A triptych is usually an icon with three images together. In the last few weeks there were three separate moments that have together spoken to me.

The first was at Sunday Mass two weeks ago. We attended the children’s mass at Old St. Pat’s here in Chicago and after Gospel, the presider called all the children in the church to gather on the steps to the sanctuary. He asked them if any of them had any special gifts and talents. He gave them examples of silly things like being able to roll your tongue or cross your eyes. He also gave them other examples like being able to sing and dance. Every child there happily rose his or her hand and acknowledged that they had a special gift.

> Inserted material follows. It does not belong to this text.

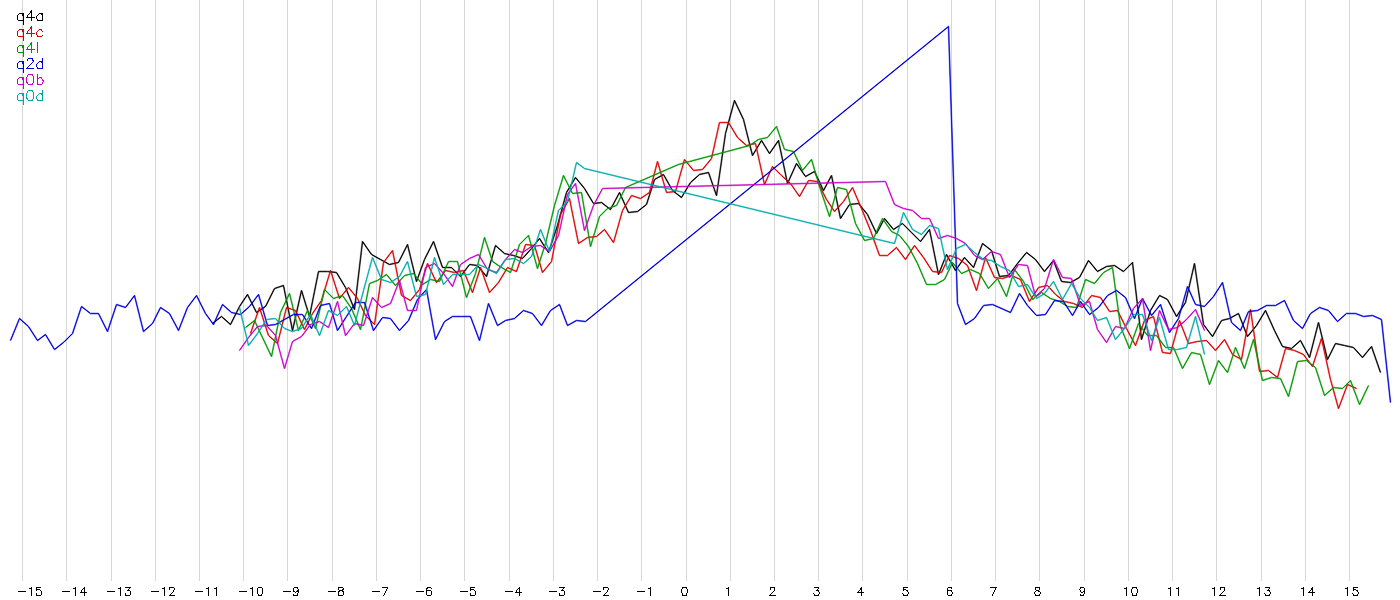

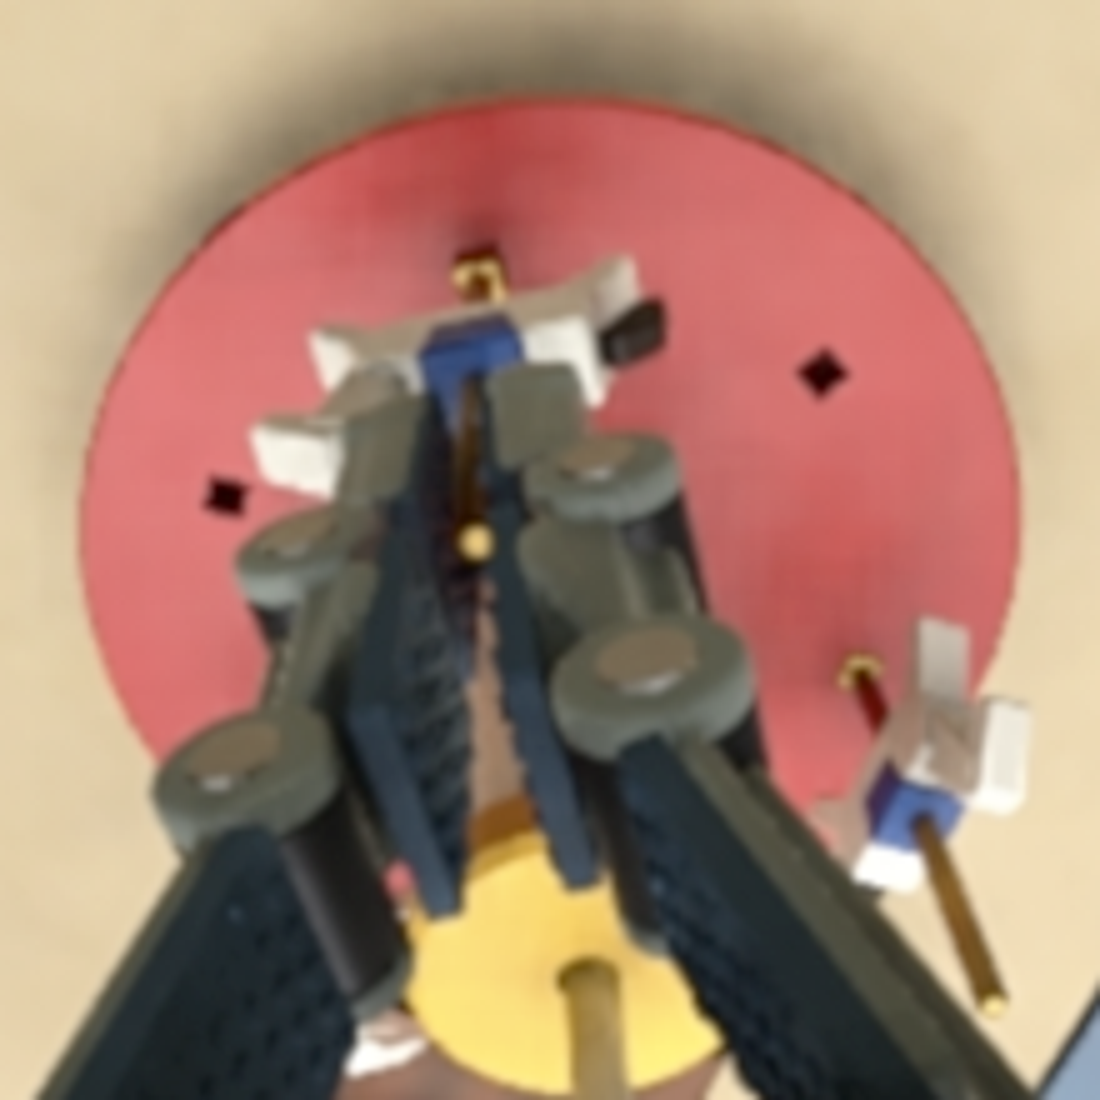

The second moment was Saturday evening watching the US figure skating championships. The top two winners in the competition would represent the US at the Olympics. Some of the women competing were in their mid 20s which is considered old for this sport and this most likely would be there last chance to go to the Olympics. The commentator gave them a lot of credit for training for so long and encouraged them not to leave the sport with any regrets otherwise they would wonder for the rest of their lives what if…

And lastly, yesterday at Sunday Mass the presider quoted Mary Oliver’s poem “When Death Comes” in his homily. The poem ends with this sentiment, “When death comes… I don’t want to end up having simply visited this world.”

At a glance, these three things may not seem very cohesive. But each of them made me pause and consider what are my gifts, am I using and developing them so that I won’t have any regrets, if I were to die tomorrow would I feel like I had only visited this planet. I know that I have been blessed by God with various gifts and talents but like the youngsters at St. Pat’s can I readily and willingly name them? Can I claim them with joy and exuberance rather than putting my gifts down as nothing special? And what of the skills that I have that are perhaps not as good as another’s in the same area? Am I still developing and using them, still trying my best while I have the energy? And when the time comes can I let the younger generation replace me? Am I living so that I won’t have regrets that will make me some day ask what if I had really tried to write some poetry or create some lovely artwork, what if I had learned Greek and Hebrew? There are no simple answers to these questions.

However, as I prepare to take on the work of forming the new members of our community these questions become more important because these are precisely the challenges I will have to present to the young women in my care. I will want to help them discover and use all the gifts they have. I will want them to make the most of their formative years and move forward with no regrets. And if I am to be an authentic witness, if I want to leave this world not as a visitor then I must do the same myself.

Several years ago, I came across some excerpts from the works of Erma Bombeck. Though she was known for her funny stories, it was some of her more inspirational writings that have stayed with me. As I face these questions about how I will choose to live my life these words of hers are a source of hope and inspiration. She wrote, “”When I stand before God at the end of my life, I would hope that I would not have a single bit of talent left, and could say, ‘I used everything you gave me.’ “

This entry was posted on Monday, January 25th, 2010 at 6:18 am and is filed under Uncategorized. You can follow any responses to this entry through the RSS 2.0 feed. You can leave a response, or trackback from your own site.

4 Responses to “Triptych”

  1. Sr. Carol Jean said:

    Dear Sr. Lynn, Thank you for sharing your Triptych insights. It is our call to live out the gifts and talents given to us by God, but it is also such a risk to live to so openly. In community there is such a chance to support those gifts and talents…if we can allow the ‘new’ in each member to grow and flourish. God Bless your preparation for formation, it sounds like you’ll do well in your new ministry!
    Blessings, Sr. Carol Jean

  2. Holly @ Crownlaiddown said:

    I love this, Sister Lynn. I especially love the poem…I don;t want to just be a visitor either. I’m asking God to equip us all with His ability in all circumstances.

    Thank you for writing this! I was feeling a bit down today and did not even know why. I needed a change o’ focus :)

    Love to you!

  3. Kathy from Tulsa said:

    SO glad I have you guys on facebook! Saw your entry and went there immediately. The mom of a close friend is dying right now, most likely in her final hours. She is one who definitely knew and used her gifts. She brought communion to those who couldn’t make it to church, my dad included in his last two years. She made sure all were taken care of. Great to read your entry as we pray for her happy and peaceful passing.

  4. Maria said:

    Great post, Sr. Lynne :-) I love the triptych metaphor.

    Part of what I do at work is to help people discover what gifts, skills, talents they have. And it’s made me realize that the biggest part of this is to love yourself enough to be able to see what is beautiful about you in God’s eyes. I’ve found that it’s when I’ve had setbacks and I realize where my strengths aren’t – that’s when I can understand more specifically what they are.